Note that from July 22nd, 2011 (7/22/2011 closing: 12681) to November 16th, 2012 (11/16/2012 closing: 12588), the DOW made a total change of -93 points. Therefore, we choose this time period to test our data. This is a time period of 483 days. We change this later.

HYPOTHESES FOR DATA SETS:

When collecting data, our Keyword of DOW was returning articles that had the word "DOW" in the footnotes, which was fairly common. It was also not acquiring very many articles for dates too far in the past (> 1.5 years or so. The farther back, the worse it got). Therefore, we changed our query to one that contained a few of the top companies in the DOW Stock Index: "Boeing OR Caterpillar OR McDonalds OR Microsoft OR Nike OR Coca-Cola OR Visa OR Wal-Mart OR Disney OR Verizon OR Exxon OR IBM OR JPMorgan OR Intel"

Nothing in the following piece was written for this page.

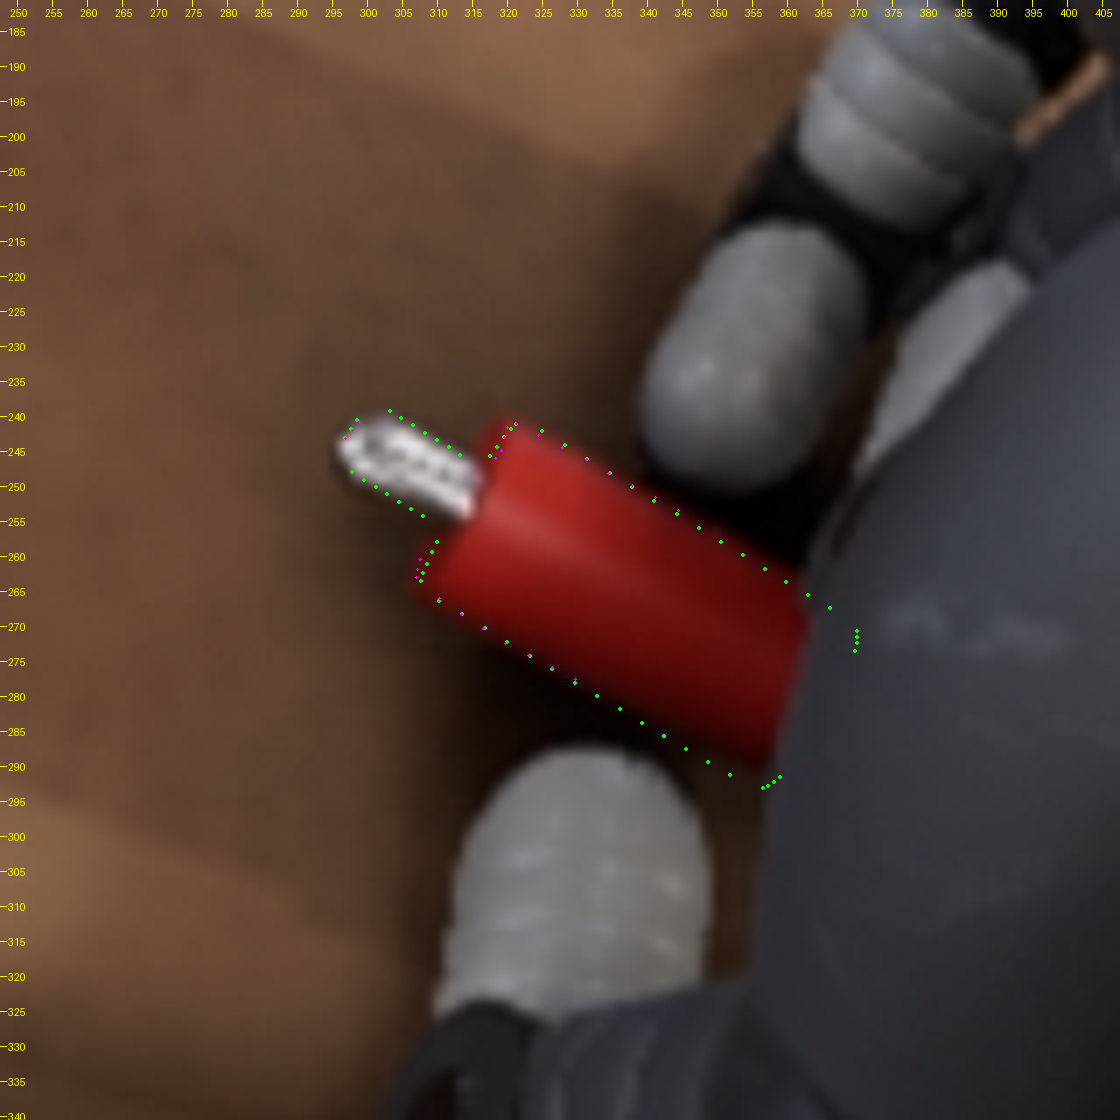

We found a %75 correlation in some data using the above multiple keywords and a time period of: October 14, 2011 to May 12, 2012. This is a time period of 211 days. It was chosen because the DOW doesn't rise or fall much between these dates. These findings were very encouraging, so we decided to acquire more data. Unfortunately, when acquiring data from December 20th, 2013 (the current date) to May 12, 2012, it did not fit the previous correlation. We think this may be because the distribution of news sources between the two data sets are vastly different: early (good) later (bad) money.cnn.com: .1521 .0695 bloomberg.com .6083 .1123 usnews.com .0377 .0129 cnbc.com .1461 .3675 usatoday.com .0230 .3293 other .0328 .1085

On further review of usatoday's articles, their majority were about sports and topics largely unrelated to the stock market. After removing usatoday's articles from the early (good) data set, we saw an increase in correlation by 1%. However, removing usatoday's articles from the later (bad) data set made the data much worse. This could be due to deleting almost %33 of the data set. Therefore, we retried the bad data set search without usatoday.com in the query. After about 120 days, the data gave us a worse correlation, but still a very good one at about %50. However, since the correlation dropped so much with the addition of only about 40 data points, more data must be inserted. After gathering data from May 12, 2012 to December 20th, 2013, we found that the more data you add, the lower the correlation becomes.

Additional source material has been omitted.